Die in der Baugenehmigung vom 7. Mai 2015 als Nebenbestimmung festgelegte Verpflichtung zur Vorlage von Prüfbescheinigungen über die ordnungsgemäße Bauausführung resultiert aus Art. 62 Abs. 3 BayBO i. V. m. Art. 36 Abs. 1 BayVwVfG.
Da die erteilte Baugenehmigung vom 7. Mai 2015 somit vollumfänglich dem zur Genehmigung gestellten Bauvorhaben entspricht, kann die Klägerin durch die erhobene Verpflichtungsklage auf erneute Verbescheidung des Bauantrages ihre Rechtsposition nicht verbessern. Vielmehr erscheint das Klagebegehren der Klägerin lediglich der Klärung prinzipieller Rechtsfragen zu dienen (vgl. Ehlers in Schoch/Schneider/Bier, VwGO-Komm., § 40 Rn. 94).
Neben dem Rechtsschutzbedürfnis fehlt es der vorliegenden Klage darüber hinaus auch an der erforderlichen Klagebefugnis nach § 42 Abs. 2 VwGO. Durch die antragsgemäße Verbescheidung des Bauantrags ist unter keinem denkbaren Aspekt ersichtlich, inwieweit die Klägerin eine mögliche Rechtsverletzung geltend machen könnte.
Die Klage war daher als unzulässig abzuweisen.
Die Kostenentscheidung resultiert aus § 154 Abs. 1 VwGO.
Die Entscheidung über die vorläufige Vollstreckbarkeit der Kostenentscheidung beruht auf § 167 Abs. 2 VwGO i. V. m. § 708 Nr. 11, § 711 ZPO.
Rechtsmittelbelehrung
Gegen dieses Urteil steht den Beteiligten die Berufung zu, wenn sie vom Bayerischen Verwaltungsgerichtshof zugelassen wird.
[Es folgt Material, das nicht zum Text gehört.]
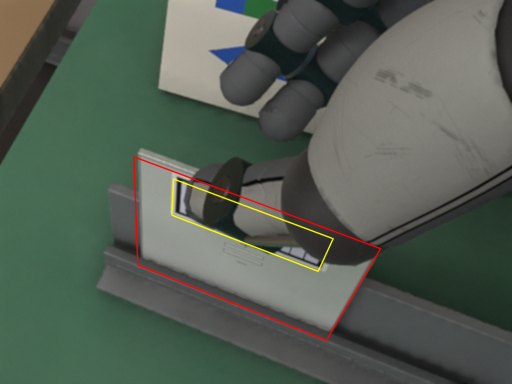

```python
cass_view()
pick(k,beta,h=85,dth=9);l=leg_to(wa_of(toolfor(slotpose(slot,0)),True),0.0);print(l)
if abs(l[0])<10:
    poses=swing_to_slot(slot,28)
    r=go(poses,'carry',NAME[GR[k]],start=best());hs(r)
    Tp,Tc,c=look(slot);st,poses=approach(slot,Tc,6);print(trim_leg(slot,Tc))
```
Die Zulassung der Berufung ist innerhalb eines Monats nach Zustellung des vollständigen Urteils beim Bayerischen Verwaltungsgericht Ansbach,
Hausanschrift:
Promenade 24 – 28, 91522 Ansbach, oder
Postfachanschrift:
Postfach 616, 91511 Ansbach,
schriftlich zu beantragen.
Der Antrag muss das angefochtene Urteil bezeichnen. Innerhalb von zwei Monaten nach Zustellung des vollständigen Urteils sind die Gründe darzulegen, aus denen die Berufung zuzulassen ist; die Begründung ist, soweit sie nicht bereits mit dem Antrag vorgelegt worden ist, beim Bayerischen Verwaltungsgerichtshof,
Hausanschrift:
Ludwigstraße 23, 80539 München;
Postfachanschrift:
Postfach 34 01 48, 80098 München, oder in
in Ansbach:
Montgelasplatz 1, 91522 Ansbach
einzureichen.
Die Berufung ist nur zuzulassen, wenn
ernstliche Zweifel an der Richtigkeit des Urteils bestehen,
die Rechtssache besondere tatsächliche oder rechtliche Schwierigkeiten aufweist,
die Rechtssache grundsätzliche Bedeutung hat,
das Urteil von einer Entscheidung des Bayerischen Verwaltungsgerichtshofs, des Bundesverwaltungsgerichts, des gemeinsamen Senats der obersten Gerichtshöfe des Bundes oder des Bundesverfassungsgerichts abweicht und auf dieser Abweichung beruht oder
wenn ein der Beurteilung des Berufungsgerichts unterliegender Verfahrensmangel geltend gemacht wird und vorliegt, auf dem die Entscheidung beruhen kann.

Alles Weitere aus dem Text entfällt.